What You Can Expect from Coach Supervision


In coach supervision, you can expect to learn more about yourself as a person and professional, and how you can be more effective with your clients.

Coach supervision is globally recognised by coaching bodies as a practice which enhances, develops and supports qualified coaches across all experience levels and business sectors. Some coaching bodies require supervision to be part of Continuing Professional Development (CPD), whilst others recommend it and allocate CPD points without supervision being mandatory.

Supervision is distinct from other coaching-related modalities, with coaches usually encountering it after they have completed their initial coach training. While appropriate to make use of coach supervision after initial training, it is in this period that it is sometimes met with apprehension, due to lack of exposure during training. Coaches are likely to have had a primary coach trainer, perhaps a course supervisor and/or mentors, but these roles take a different form to coach supervision in its proper form.
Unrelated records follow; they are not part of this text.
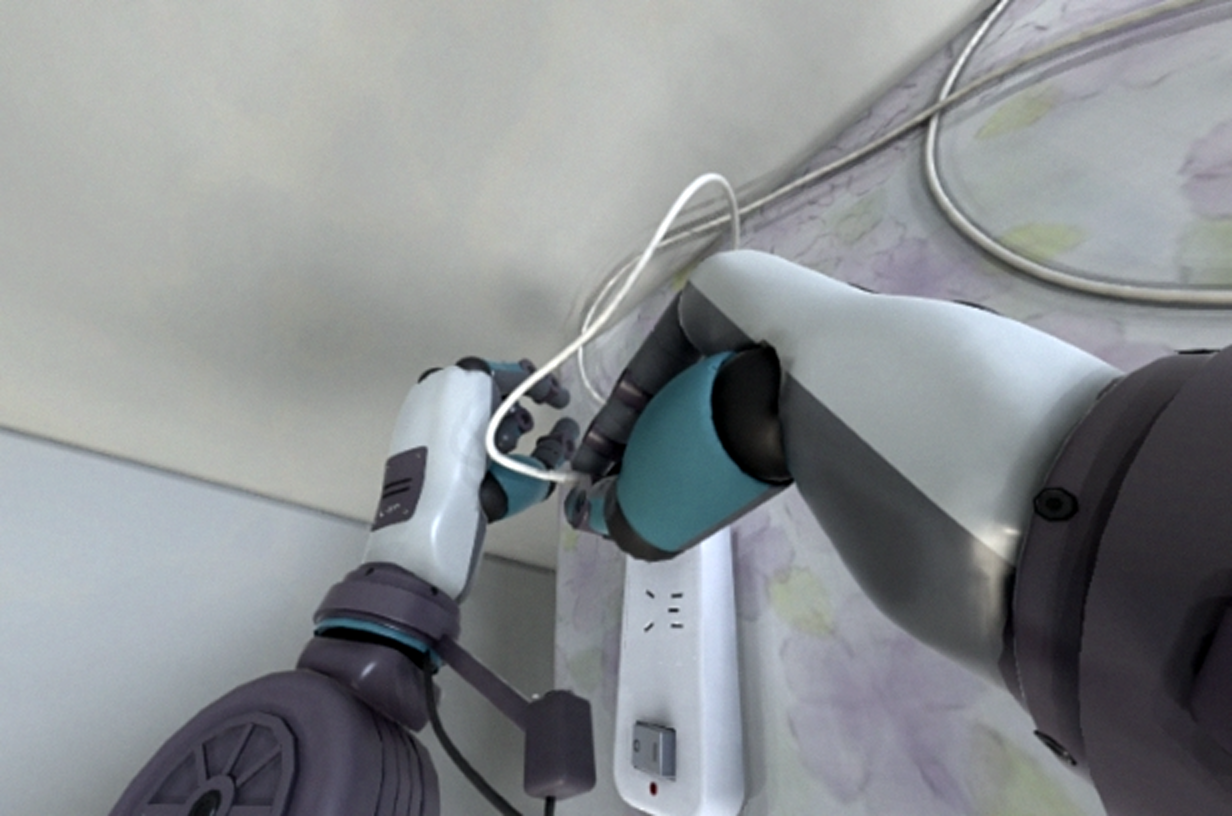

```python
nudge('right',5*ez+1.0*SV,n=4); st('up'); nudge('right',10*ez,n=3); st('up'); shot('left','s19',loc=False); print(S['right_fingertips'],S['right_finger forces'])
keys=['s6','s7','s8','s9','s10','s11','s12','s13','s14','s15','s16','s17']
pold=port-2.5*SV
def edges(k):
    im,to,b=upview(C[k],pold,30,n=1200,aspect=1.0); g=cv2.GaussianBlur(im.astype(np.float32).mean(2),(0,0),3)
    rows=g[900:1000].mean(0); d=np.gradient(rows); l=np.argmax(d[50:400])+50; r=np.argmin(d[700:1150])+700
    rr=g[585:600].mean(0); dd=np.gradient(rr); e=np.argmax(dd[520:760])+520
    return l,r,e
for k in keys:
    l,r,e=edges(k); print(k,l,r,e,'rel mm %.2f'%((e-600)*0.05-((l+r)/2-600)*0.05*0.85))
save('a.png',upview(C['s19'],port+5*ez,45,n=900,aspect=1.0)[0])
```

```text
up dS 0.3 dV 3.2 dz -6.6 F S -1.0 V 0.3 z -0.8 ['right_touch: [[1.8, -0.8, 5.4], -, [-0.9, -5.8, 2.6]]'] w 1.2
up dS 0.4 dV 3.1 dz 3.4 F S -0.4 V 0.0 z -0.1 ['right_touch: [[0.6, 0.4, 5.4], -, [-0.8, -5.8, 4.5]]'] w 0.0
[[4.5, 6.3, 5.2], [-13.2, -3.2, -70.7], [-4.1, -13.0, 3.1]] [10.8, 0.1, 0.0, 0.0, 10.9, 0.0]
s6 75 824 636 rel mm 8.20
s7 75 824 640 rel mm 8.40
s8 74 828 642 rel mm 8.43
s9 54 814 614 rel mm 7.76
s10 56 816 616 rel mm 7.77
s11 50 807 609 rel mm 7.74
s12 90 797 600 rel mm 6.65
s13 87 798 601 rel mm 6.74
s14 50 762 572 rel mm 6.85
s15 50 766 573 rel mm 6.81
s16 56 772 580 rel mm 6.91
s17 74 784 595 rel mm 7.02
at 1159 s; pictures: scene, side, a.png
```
Here are some clearly categorised roles to make sense of the what coaches encounter in their journey before coach supervision (overlap in these roles is commonplace).

Coach Trainer

Teaches coaching models, skills and theoretical frameworks academically and through practice

Mentor Coach

Develops coaches’ use and integration of coaching skills: core competencies, business practices related to coaching etc

Coaching Course Supervisor

Supports coaching trainees in administrative requirements of a course and touches on learning through practice

Coach supervision distinguishes itself from these roles because it is pertinent to coaches’ lived experience in engaging with real-world clients. Consequent to coaches having comfortably integrated their use of the basics (core competencies), supervision provides the space to reflect on their strengths, developmental areas and relationships with clients, whether those are seen to be individuals or sponsors (for the remainder of this article, read “clients” as inclusive of a sponsor where relevant).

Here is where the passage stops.